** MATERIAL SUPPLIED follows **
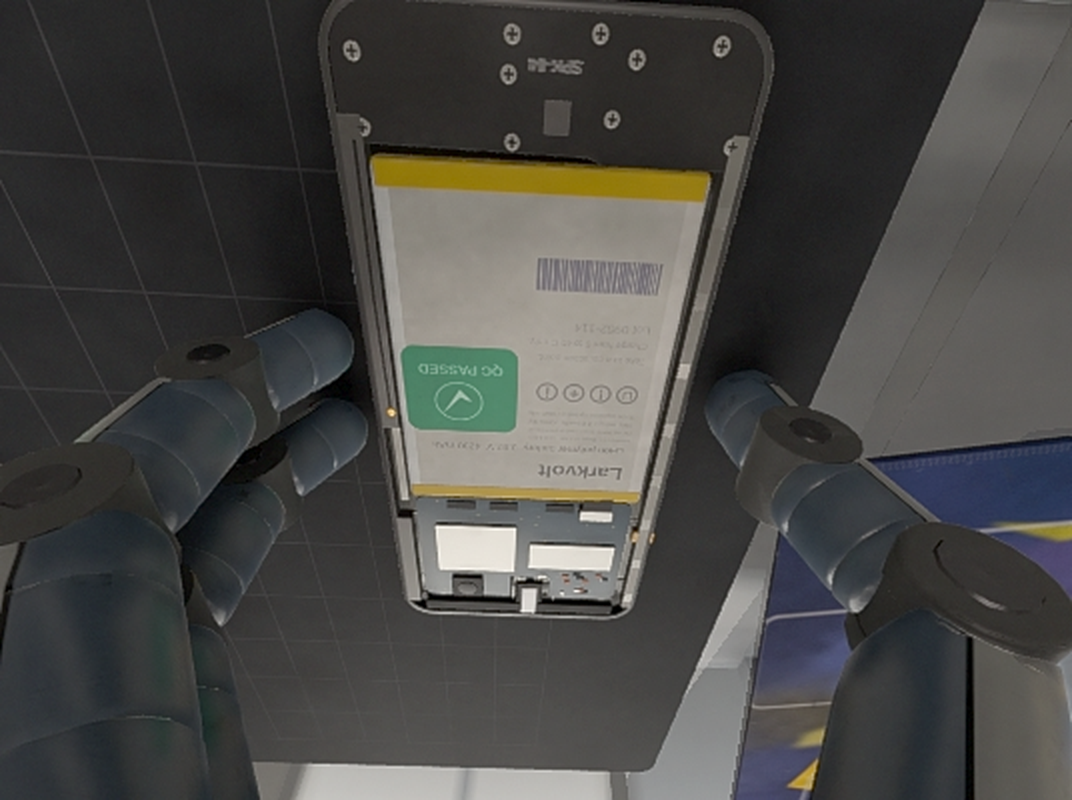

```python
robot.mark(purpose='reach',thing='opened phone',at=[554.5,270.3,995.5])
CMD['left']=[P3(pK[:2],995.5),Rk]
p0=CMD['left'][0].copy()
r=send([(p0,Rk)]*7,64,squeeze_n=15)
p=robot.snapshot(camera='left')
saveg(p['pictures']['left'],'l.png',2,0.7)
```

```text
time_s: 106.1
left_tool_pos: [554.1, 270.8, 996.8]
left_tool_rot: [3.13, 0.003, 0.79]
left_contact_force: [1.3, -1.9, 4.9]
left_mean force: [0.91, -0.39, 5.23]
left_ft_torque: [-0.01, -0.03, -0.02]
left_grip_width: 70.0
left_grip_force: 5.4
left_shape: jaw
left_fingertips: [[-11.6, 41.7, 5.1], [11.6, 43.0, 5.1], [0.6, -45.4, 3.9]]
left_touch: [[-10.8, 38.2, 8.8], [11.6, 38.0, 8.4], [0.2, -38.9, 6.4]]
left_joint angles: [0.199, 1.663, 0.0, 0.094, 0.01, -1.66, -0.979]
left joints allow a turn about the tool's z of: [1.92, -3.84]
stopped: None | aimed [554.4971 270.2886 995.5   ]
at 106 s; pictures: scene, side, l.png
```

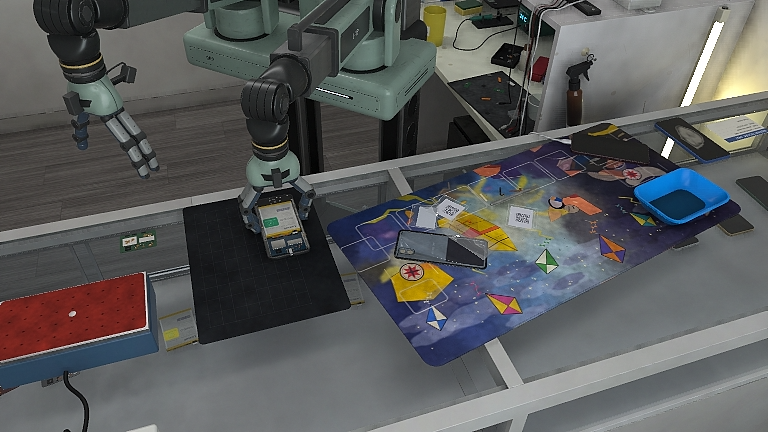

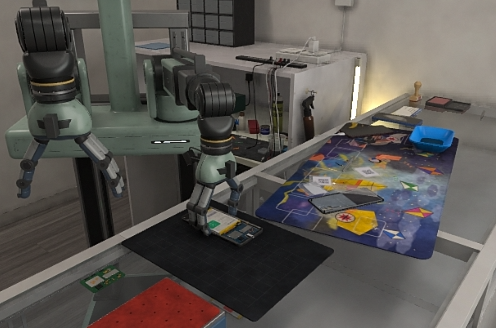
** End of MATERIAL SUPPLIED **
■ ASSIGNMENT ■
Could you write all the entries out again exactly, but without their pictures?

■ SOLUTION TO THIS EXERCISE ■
```python
robot.mark(purpose='reach',thing='opened phone',at=[554.5,270.3,995.5])
CMD['left']=[P3(pK[:2],995.5),Rk]
p0=CMD['left'][0].copy()
r=send([(p0,Rk)]*7,64,squeeze_n=15)
p=robot.snapshot(camera='left')
saveg(p['pictures']['left'],'l.png',2,0.7)
```

```text
time_s: 106.1
left_tool_pos: [554.1, 270.8, 996.8]
left_tool_rot: [3.13, 0.003, 0.79]
left_contact_force: [1.3, -1.9, 4.9]
left_mean force: [0.91, -0.39, 5.23]
left_ft_torque: [-0.01, -0.03, -0.02]
left_grip_width: 70.0
left_grip_force: 5.4
left_shape: jaw
left_fingertips: [[-11.6, 41.7, 5.1], [11.6, 43.0, 5.1], [0.6, -45.4, 3.9]]
left_touch: [[-10.8, 38.2, 8.8], [11.6, 38.0, 8.4], [0.2, -38.9, 6.4]]
left_joint angles: [0.199, 1.663, 0.0, 0.094, 0.01, -1.66, -0.979]
left joints allow a turn about the tool's z of: [1.92, -3.84]
stopped: None | aimed [554.4971 270.2886 995.5   ]
at 106 s; pictures: scene, side, l.png
```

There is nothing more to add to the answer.